Stock investors are not expecting any market-specific measures in the budget though sectoral reliefs across the economy may perk up specific scrips, the sombre mood reinforced by a more-than-2500 crash in the Sensex last week.
The budgets have largely been disappointing to markets during the tenure of the NDA since 2014: they have fallen on five occasions the day of its presentation. Exactly a year ago, the Sensex had crashed 988 points — its steepest fall on a budget day in six years .
However, this time around, there may be some relief for investors as the markets have seen a sell-off before the budget presentation.
During the week before the key event, the 30-share BSE benchmark crashed 2592.77 points or 5.30 per cent while the Nifty has lost more than 737.30 points and it is now below the psychological 14000 mark at 13634.60.
“Two good things have happened before this budget. First there has been a correction in the markets and second we do not have high expectations about this budget. In fact, less than 24 hours before its presentation, we are wondering what it could bring to the table. Therefore, the markets may not see a big fall,’’ says Arun Kejriwal, director, KRIS an investment advisory firm.
An analyst with a domestic brokerage here added that investors are going into the budget with lighter positions and that expectations are muted as the government has so far desisted from announcing big-bang stimulus measures to boost growth after the Covid-19 pandemic. He, however, added that the markets will also focus on the proposals and that any coronavirus cess on high income individuals or companies may not be taken positively.
Brokerages, however, do have sector-specific expectations. For the banking sector, it includes a bad bank, a bank investment company that will take over the government’s stake in the 12 public sector banks. Some even expect a bold announcement in the form of privatisation of some of these banks apart from continuing their consolidation so as to bring down the number of state-owned lenders to four.

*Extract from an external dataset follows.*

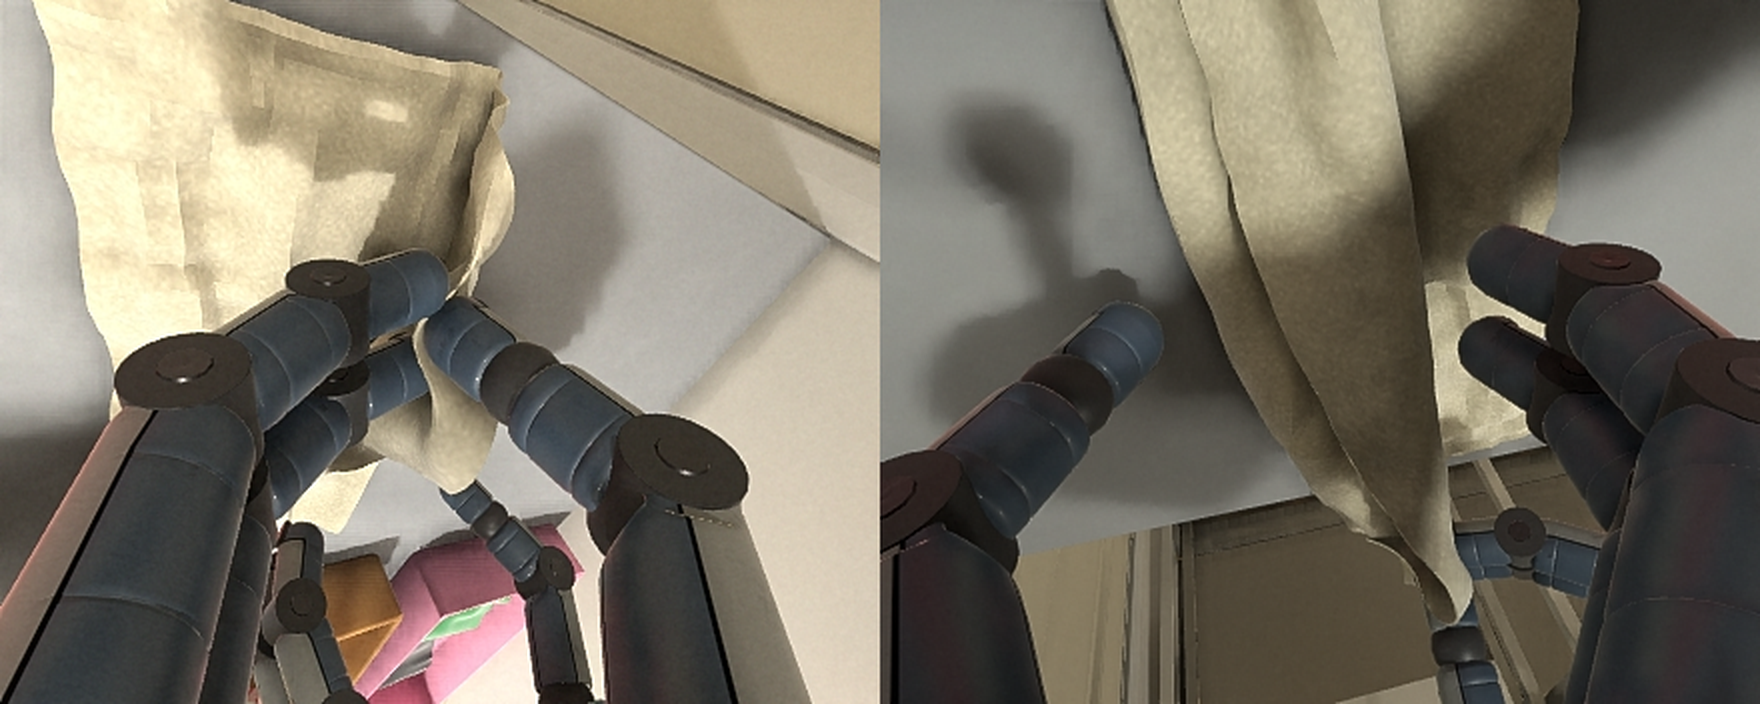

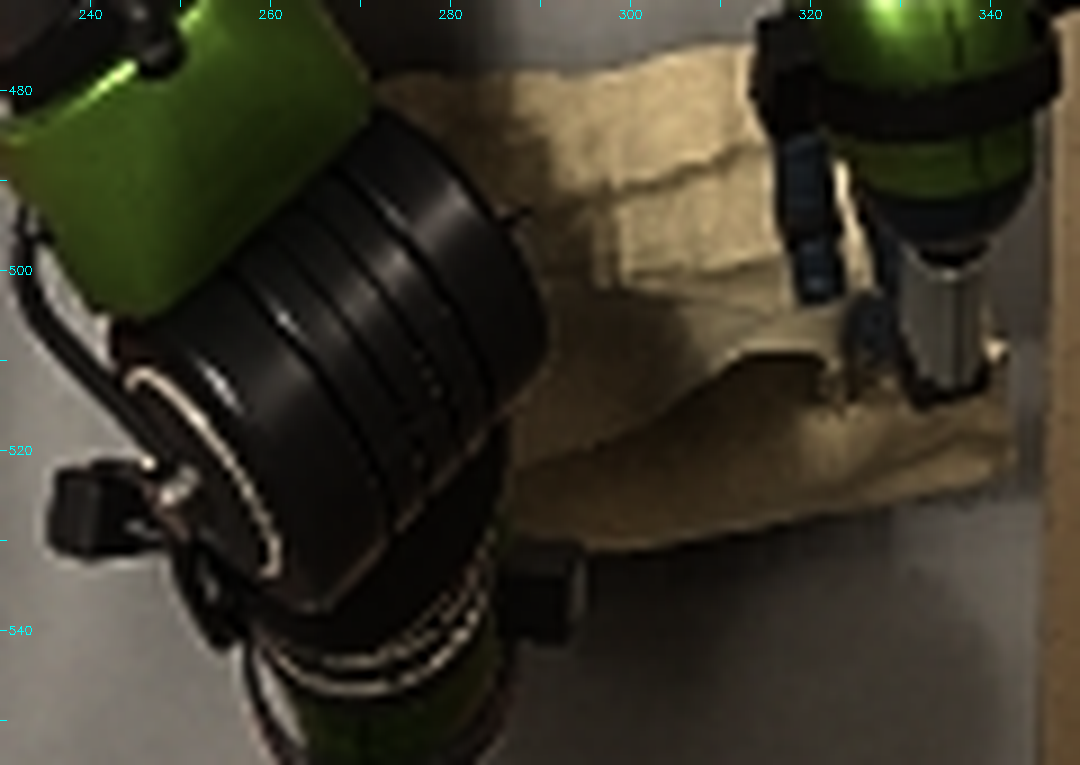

They also expect a higher deduction on housing loans and reduction in long term capital gains rate on real estate assets to 10 per cent with their holding period also reduced to 12 months from 24 months.
Some optimists are looking forward to some good news on the long-term capital gains (LTCG) on listed shares. “Among the key expectations, the investors will look forward to the abolition of long-term capital gains tax or redefining long term to two years and reducing the taxation to nil, while further allow indexation benefits to equity mutual funds and some relief on dividend distribution tax in hands of investors,’’ says Nitin Aggarwal, CEO, Religare Broking.
A note from Centrum says that the budget will prioritise growth-oriented measures so that the momentum of recovery is sustained. The emphasis is likely to be on the revitalisation of durable consumption impulses as the supply side measures have already been implemented.